Drei Wissenschaftler*innen der HTWG Konstanz reisten nach Auroville, um zu erforschen, wie innovative Bauweisen, biogene Materialien und alternative Tourismuskonzepte in der Praxis umgesetzt werden. Sie untersuchten Low-Tech-Bautechniken, analysierten nachhaltige Baustoffe und beschäftigten sich mit der Frage, wie die Prinzipien Aurovilles auf europäische Städte übertragbar sind. Die Stadt basiert auf den gesellschaftlichen Ideen von Sri Aurobindo und wurde als Modell für eine gemeinschaftsorientierte, ressourcenschonende Lebensweise konzipiert. Heute dient Auroville als internationales Experimentierfeld für nachhaltige Architektur, soziale Innovation und ökologische Stadtentwicklung. Weitere Informationen finden sich unter www.auroville.org und in dieser Dokumentation.

Tourismus trifft auf nachhaltige Stadtentwicklung
Wie können Städte nachhaltigen Tourismus ermöglichen, ohne dabei die Lebensqualität der Einwohner*innen zu beeinträchtigen? Dieser Frage widmete sich Prof. Dr. Tatjana Thimm, die vor Ort Daten zum „Living Space Management“ erhob. „Auroville ist ein einzigartiges soziales Experiment, das zeigt, wie gemeinschaftliches Wohnen und Tourismus nachhaltig zusammengeführt werden können. Besonders spannend ist die Frage, inwiefern sich diese Modelle auf europäische Städte übertragen lassen, in denen der Massentourismus zunehmend Wohnraum verdrängt“, erklärt sie. 

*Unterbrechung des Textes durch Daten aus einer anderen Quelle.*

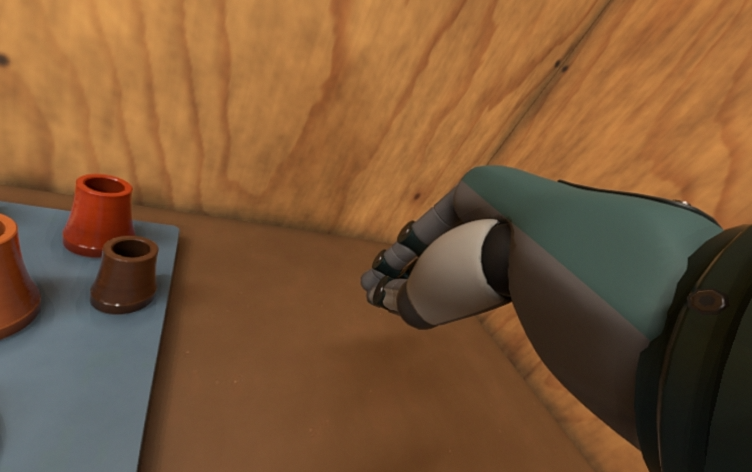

Durch Interviews mit Bewohner*innen und Besucher*innen untersuchte sie, wie Tourismus in Auroville organisiert wird, um möglichst geringe ökologische und soziale Auswirkungen zu haben – ein Ansatz, der auch für europäische Städte mit starkem Besucherandrang wertvolle Impulse geben könnte. Darüber hinaus traf sich Prof. Dr. Tatjana Thimm mit Vertreter*innen des Department of Tourism Studies der Pondicherry University, um zukünftige Forschungskooperationen auszuloten.

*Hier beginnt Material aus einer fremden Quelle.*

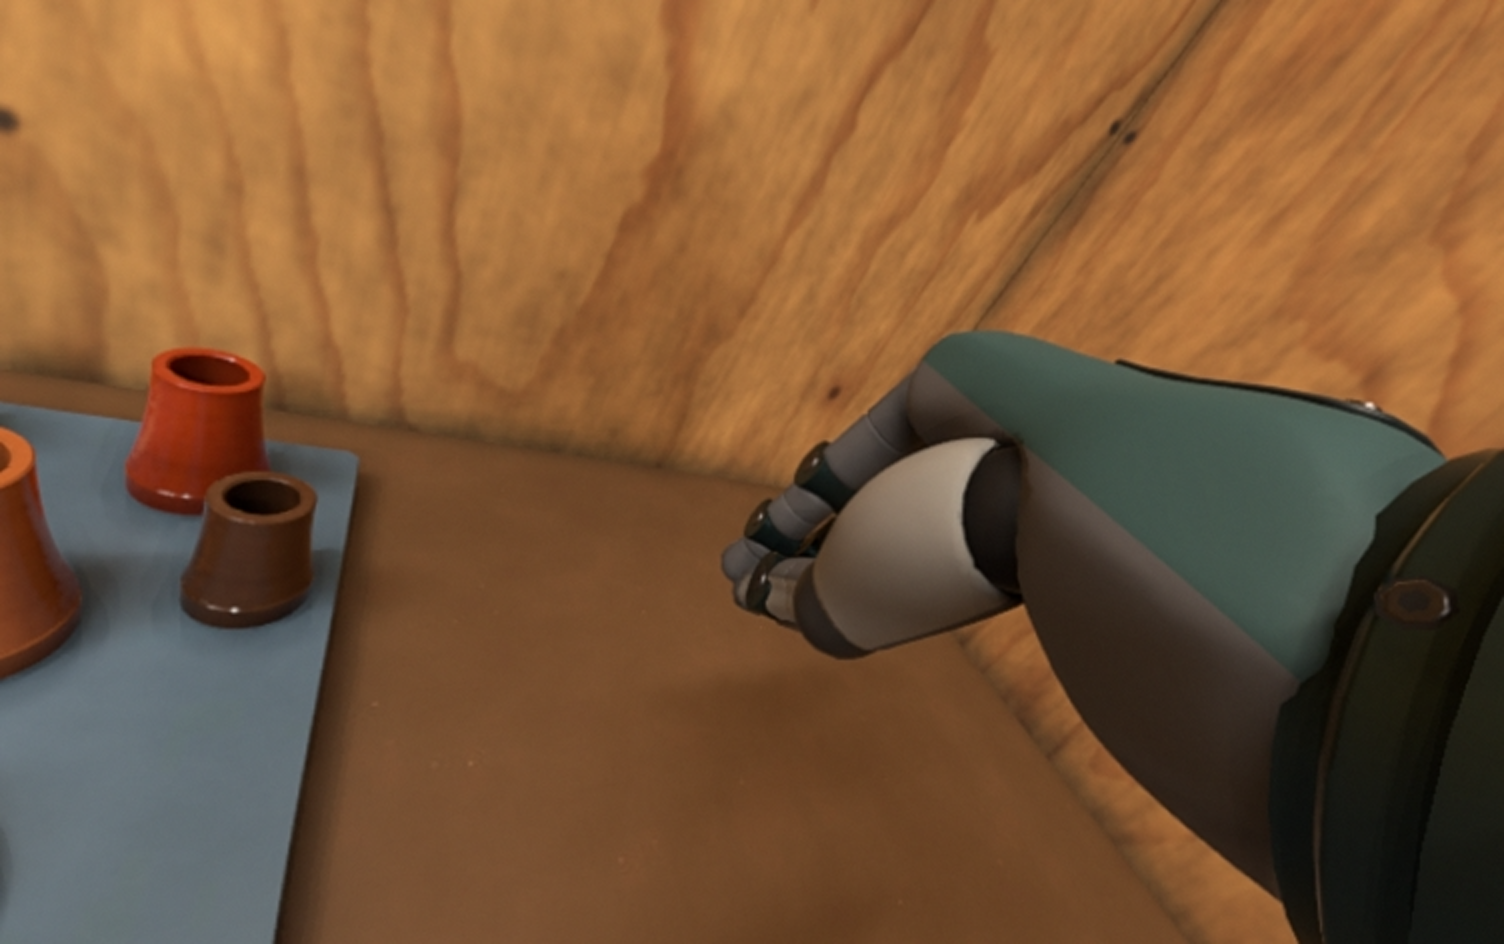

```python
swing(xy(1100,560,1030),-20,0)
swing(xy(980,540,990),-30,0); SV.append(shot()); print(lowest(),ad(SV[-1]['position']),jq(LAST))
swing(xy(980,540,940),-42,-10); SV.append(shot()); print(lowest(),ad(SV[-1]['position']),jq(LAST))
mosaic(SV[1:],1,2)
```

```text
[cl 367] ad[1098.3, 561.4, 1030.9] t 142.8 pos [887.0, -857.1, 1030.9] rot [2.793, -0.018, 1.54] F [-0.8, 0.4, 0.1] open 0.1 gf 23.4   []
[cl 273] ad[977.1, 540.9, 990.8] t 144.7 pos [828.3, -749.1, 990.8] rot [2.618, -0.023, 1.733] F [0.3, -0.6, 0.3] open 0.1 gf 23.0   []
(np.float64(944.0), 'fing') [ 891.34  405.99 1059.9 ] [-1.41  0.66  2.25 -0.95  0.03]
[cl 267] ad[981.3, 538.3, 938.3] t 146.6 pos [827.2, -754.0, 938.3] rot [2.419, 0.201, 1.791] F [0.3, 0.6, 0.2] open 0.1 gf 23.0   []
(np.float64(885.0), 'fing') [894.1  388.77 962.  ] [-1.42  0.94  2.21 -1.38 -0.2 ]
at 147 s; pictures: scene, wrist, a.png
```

Seegras als nachhaltiges Baumaterial
Die Nutzung nachwachsender Rohstoffe spielt eine zentrale Rolle für klimaresilientes Bauen. Prof. Dr. Benno Rothstein erforschte in Auroville den Einsatz von Seegras als natürliches Dämmmaterial. Dieses Material, das in Europa bereits historisch für den Hausbau genutzt wurde, könnte eine ökologische Alternative zu synthetischen Dämmstoffen sein.

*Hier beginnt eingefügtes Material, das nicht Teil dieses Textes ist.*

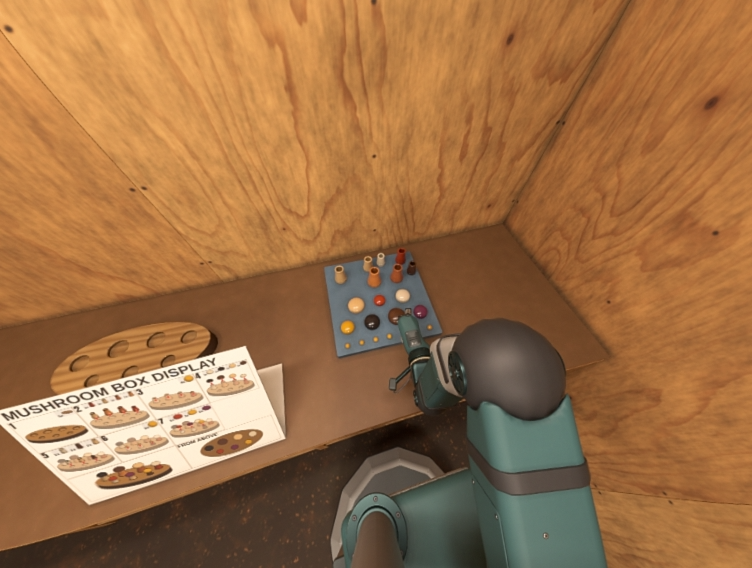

„Seegras ist eines der wenigen Materialien, die ohne industrielle Weiterverarbeitung direkt als Baustoff genutzt werden können. Gerade in Zeiten steigender Rohstoffknappheit sollten wir verstärkt auf solche nachwachsenden Ressourcen setzen, die nicht nur umweltfreundlich, sondern auch hochfunktional sind“, erklärt Rothstein. Seine Untersuchungen legen nahe, dass Seegras durch seine hervorragende Feuchtigkeitsregulierung und Langlebigkeit insbesondere für Küstenregionen eine sinnvolle Alternative darstellen könnte.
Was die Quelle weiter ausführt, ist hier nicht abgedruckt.